Pytania dotyczyły też planowanego sposobu rozdzielania dostawcy gazu od gazociągów. "Nie ma żadnych podstaw ku temu, by czuć obawę przed nacjonalizacją, czy - jak mawia premier Putin - "rabusiowaniem". Nie jesteśmy podobni do czyhających pod mostem rabusiów. Wszystko jest w sposób jasny zawarte w ustawie i koncepcji. Jest wiele różnych możliwości rozdzielenia gazociągów i spółki dostawczej" - powiedział Kubilius.

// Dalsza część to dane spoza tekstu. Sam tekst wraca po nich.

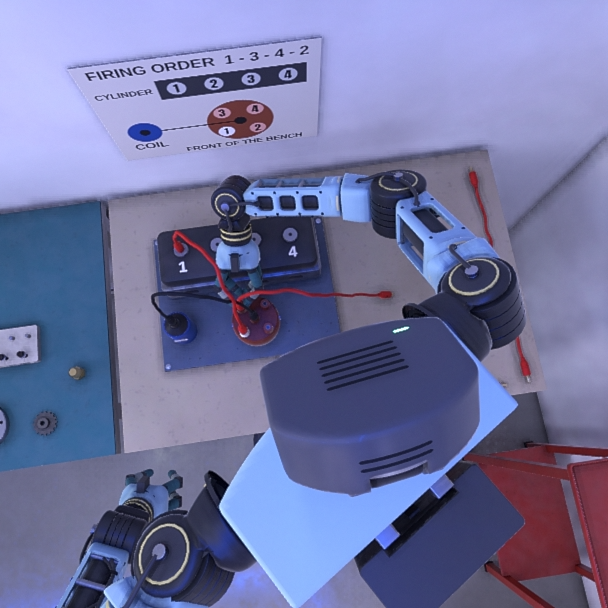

Z dalszych słów litewskiego premiera wynika, że na światowym rynku gazowym sytuacja w ostatnich latach mocno się zmieniła: w USA zaczęto wydobywać gaz łupkowy, pojawiło się dużo taniego gazu skroplonego, który obecnie jest tańszy niż dostarczany gazociągami. "Rozmawiałem o tym z panem Putinem jeszcze w marcu ubiegłego roku. Powiedziałem mu wówczas, że jeżeli Gazprom nie zmodernizuje polityki cenowej, będziemy musieli jak najszybciej rozwiązać problem strategiczny, czyli znaleźć alternatywę dla Gazpromu. A alternatywę możemy uzyskać, budując gazoport w Kłajpedzie" - powiedział Kubilius. Jednak by gazoport miał sens, trzeba wprowadzić tak zwany trzeci pakiet energetyczny UE i rozdzielić własność: "Tylko wówczas, gdy gazociągi nie są własnością dostawcy, może nimi dostarczać gaz każdy chętny" - zaznaczył Kubilius. Innymi słowy Litwa nie rezygnuje z zakupu gazu od Gazpromu, jednak chce to robić według reguł wolnego rynku. "Jeżeli Gazprom zaproponuje nam gaz po niższej cenie niż obecne światowe ceny, kupimy od Gazpromu. Jeżeli gaz łupkowy zostanie znaleziony w Polsce, będziemy kupować w Polsce. A może i my odkryjemy swój gaz łupkowy?" - zastanawiał się premier Litwy.
Litwa płaci obecnie Gazpromowi najwyższą cenę za gaz spośród wszystkich państw europejskich.